About a year ago, I happened upon this statement about the Monitor in the Harvard Business Review – under the charming heading of “do things that don’t interest you”:

“Many things that end up” being meaningful, writes social scientist Joseph Grenny, “have come from conference workshops, articles, or online videos that began as a chore and ended with an insight. My work in Kenya, for example, was heavily influenced by a Christian Science Monitor article I had forced myself to read 10 years earlier. Sometimes, we call things ‘boring’ simply because they lie outside the box we are currently in.”

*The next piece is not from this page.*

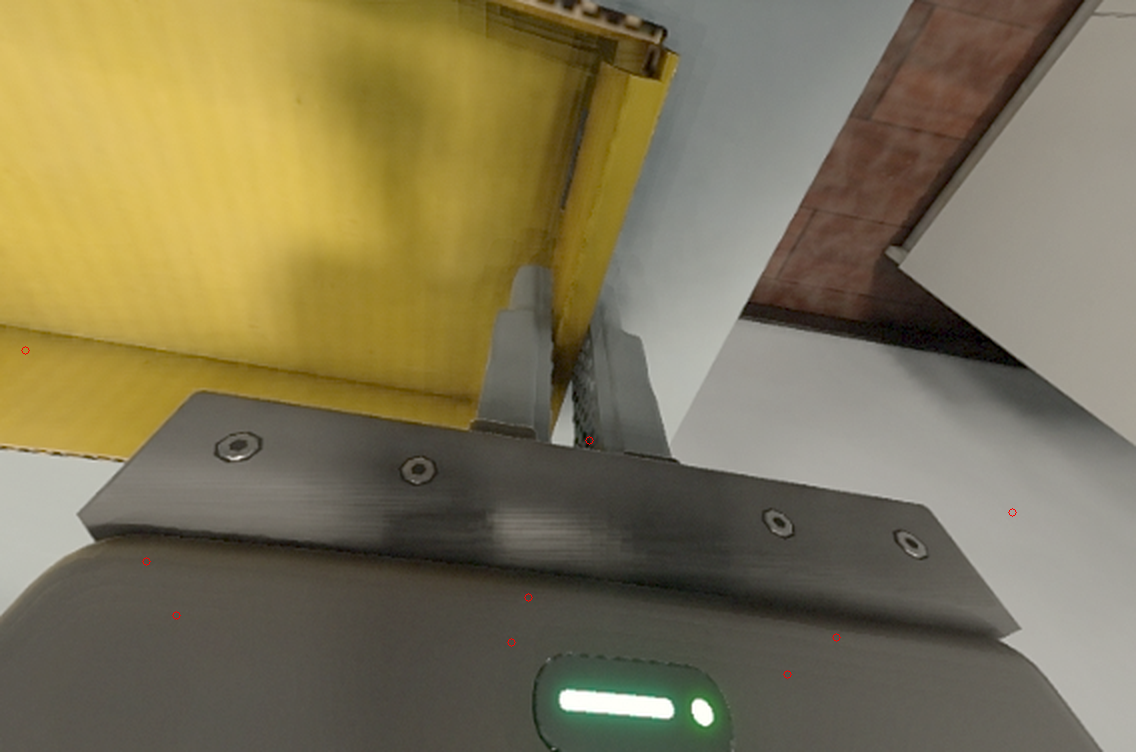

If you were to come up with a punchline to a joke about the Monitor, that would probably be it. We’re seen as being global, fair, insightful, and perhaps a bit too earnest. We’re the bran muffin of journalism.

But you know what? We change lives. And I’m going to argue that we change lives precisely because we force open that too-small box that most human beings think they live in.

The Monitor is a peculiar little publication that’s hard for the world to figure out. We’re run by a church, but we’re not only for church members and we’re not about converting people. We’re known as being fair even as the world becomes as polarized as at any time since the newspaper’s founding in 1908.

We have a mission beyond circulation, we want to bridge divides. We’re about kicking down the door of thought everywhere and saying, “You are bigger and more capable than you realize. And we can prove it.”